Where does acne come from?

Acne is a disease of the sebaceous glands located about three millimeters under the skin. The glands produce an oily secret that lubricates the skin and hair and slows the evaporation of moisture from the skin, helping to maintain a constant body temperature.

The secret of the glands is half composed of triglycerine, that is, ordinary fat, and is a food for bacteria living in the hair follicles. Bacteria multiply, and the products of their vital activity irritate the follicles.

As a result of this complex process, the pores are clogged, the secret accumulates, the white heads of the eels are replaced by black, then pustules and, ultimately, cysts. Cysts and form scars on the skin, especially when the rash is trying to squeeze out, provoking an additional infection.

There are many myths about acne. Some people try to buy Accutane no prescription, referring to the fact that nothing worked as Accutane for acne. Many people think that black heads of eels are accumulated in the pores of dirt. This is not so, black matter is not dirt, but a pigment melanin, which provides white people with a dark skin color when sunburned. Nevertheless, this misconception leads to the fact that teenagers mercilessly scrub their faces almost to the point of blood. Usual cleanliness and hygiene is a useful matter, but the intense rubbing of the skin with soap causes acne does not eliminate the cause: the secret of glands accumulates under the skin. Too zealous washing can even worsen the condition.

Among doctors and victims of the disease, a lot of judgments have also been made about the connection of acne with food. Some of them are even useful, because they are able to keep children from malnutrition. But there is no scientific evidence that the appearance or intensification of acne is associated with the use of individual foods.

Where does acne come from

Over the years, chocolate products, fatty foods like fried potatoes, peanuts and products containing iodine were named among such products. There is empirical evidence that certain foods enhance the manifestations of the disease in some patients, but controlled studies have not identified any allergen as a specific cause. Nevertheless, it seems that some people do react to certain foods, so if a particular product intensifies acne, it should be avoided, whatever the research says.
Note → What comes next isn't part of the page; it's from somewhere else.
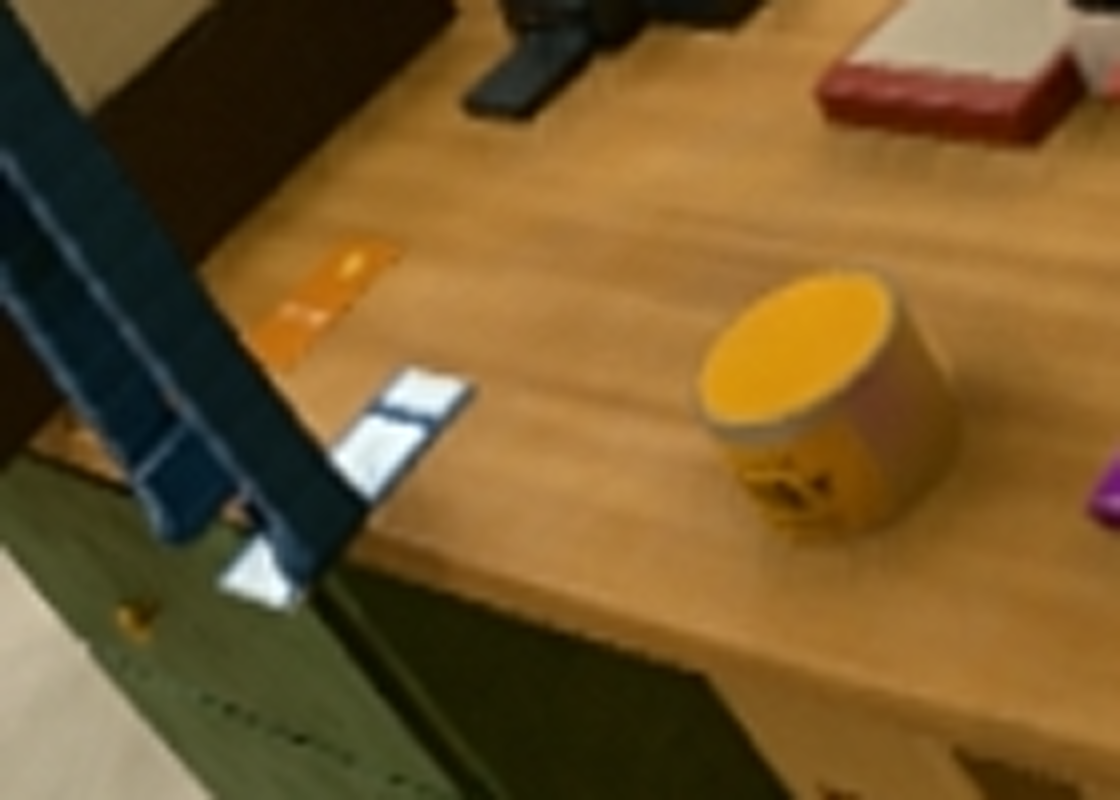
And yet some nutritionists have made modest progress in the treatment of acne, despite the lack of scientific evidence of the effectiveness of its method. Physicians laugh at them, citing studies that deny the connection between nutrition and acne. Among them there are those who call the method of nutritionists charlatanism, meanwhile, how they treat patients themselves with their own charlatanry, which in the same way could not stand the test of controlled research.

Most acne medication helps poorly

To treat acne on a free sale there are more than hundred drugs.

Most of the most known contain benzoyl peroxide, which eliminates excess fat and can lightly alleviate the condition. Even if these drugs do not help, they are still far less harmful than equally ineffective means sold by prescription.

Over the years, doctors have tried to treat acne with antibiotics such as tetracycline and erythromycin, vitamin A in huge (and dangerous) doses, zinc sulfate tablets, cortisone, injections of corticosteroids, hormone therapy, ultraviolet radiation, lotions with sulfur, sodium thiosulfate, salicylic acid in various combinations with alcohol, dermabrasion, chemical cleansing of the face, X-ray irradiation and, paradoxically, gynecological operations!

Despite the attendant risk, they prescribe various drugs of tetracycline. Long-term use of this antibiotic can make the child's body susceptible to serious infections, as the medicine kills not only harmful bacteria, but also useful ones. This opens the way for infections that were rare thirty or forty years ago. In small children, tetracycline can permanently stain teeth yellow and even penetrate bone tissue.

To victims of an acne with scars and roughnesses on the face doctors suggest to improve appearance with the help of dermabrasion. This procedure involves scraping the affected skin with sandpaper, wire brushes and other abrasives. The effectiveness of dermabrasion is still unknown.

Studies have shown that treating scars and uneven skin with dermabrasion at best does not bring the desired result, at worst - it does not help at all and is often accompanied by undesirable consequences. Buying Accutane and using it, is basically different from other drugs against acne. It acts and destroys acne.